No entanto, segundo ele, surgiu uma tentativa de estabilização. O G7 está considerando liberar cerca de 400 milhões de barris de petróleo das reservas estratégicas. Essa possibilidade ajudou a aliviar parte da pressão no preço do petróleo, que saiu de uma alta acumulada próxima de 30% para algo em torno de 12%, reduzindo parcialmente o choque inflacionário imediato.
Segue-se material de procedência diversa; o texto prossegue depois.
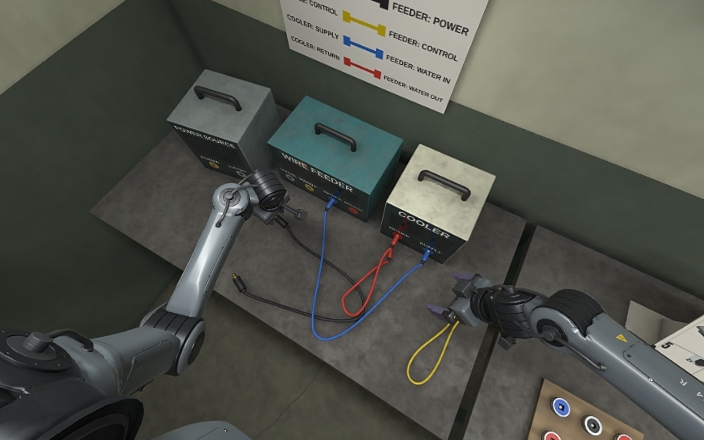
Mesmo com o cenário de tensão, o Bitcoin apresentou comportamento relativamente construtivo. A mínima do movimento ocorreu exatamente no momento da abertura dos futuros, por volta das 19h e, a partir dali, o ativo passou a recuperar gradualmente. Esse padrão não é novo. Em diversos episódios recentes, o Bitcoin vem formando mínimas durante a abertura do mercado futuro, acumulando recuperação ao longo da madrugada e buscando as máximas próximas à abertura do mercado americano.
Ainda assim, o analista afirma que é preciso cautela já que a abertura do mercado tradicional pode trazer reajustes de carteira por parte dos fundos, o que frequentemente altera a dinâmica do preço nas primeiras horas.
Para que esse movimento ganhe força e deixe de ser apenas uma reação de curto prazo, alguns níveis precisam ser confirmados. O primeiro passo é transformar a região de 67.500 em suporte. A partir daí, o mercado pode tentar atacar o cluster entre 68k e 69k, que funciona como a primeira zona relevante de resistência.
De acordo com ele, se essa região for recuperada com consistência, o próximo objetivo técnico passa a ser a reconstrução da faixa dos 70.700, nível que devolve maior estabilidade estrutural ao preço. O cenário continua dominado pelo risco geopolítico e pelo comportamento do petróleo.
Enquanto o macro gera volatilidade, o Bitcoin mostra sinais de absorção nas quedas. A confirmação virá apenas com suporte sustentado acima de 67.500 e recuperação da faixa de 70.700. Até lá, o movimento ainda deve ser tratado como reação dentro de um ambiente de incerteza.
Portanto, o preço do Bitcoin em 09 de março de 2026 é de R$ 357.409,51. Neste valor, R$ 1.000 compram 0,0026 BTC e R$ 1 compram 0,0000026 BTC.
As criptomoedas que estão registrando as maiores altas no dia 09 de março de 2026, são: DeXe (DEXE), Bittensor (TAO) e Chiliz (CHZ), com altas de 17%, 9% e 5% respectivamente.
As criptomoedas que estão registrando as maiores baixas no dia 09 de março de 2026, são: Humanity Protocol (H), PiPin (PIPIN), Stable (STABLE) com quedas de -14%, -8% e -7% respectivamente.
Este artigo não contém conselhos ou recomendações de investimento. Toda decisão de investimento e negociação envolve riscos, e os leitores devem realizar sua própria pesquisa antes de tomar uma decisão.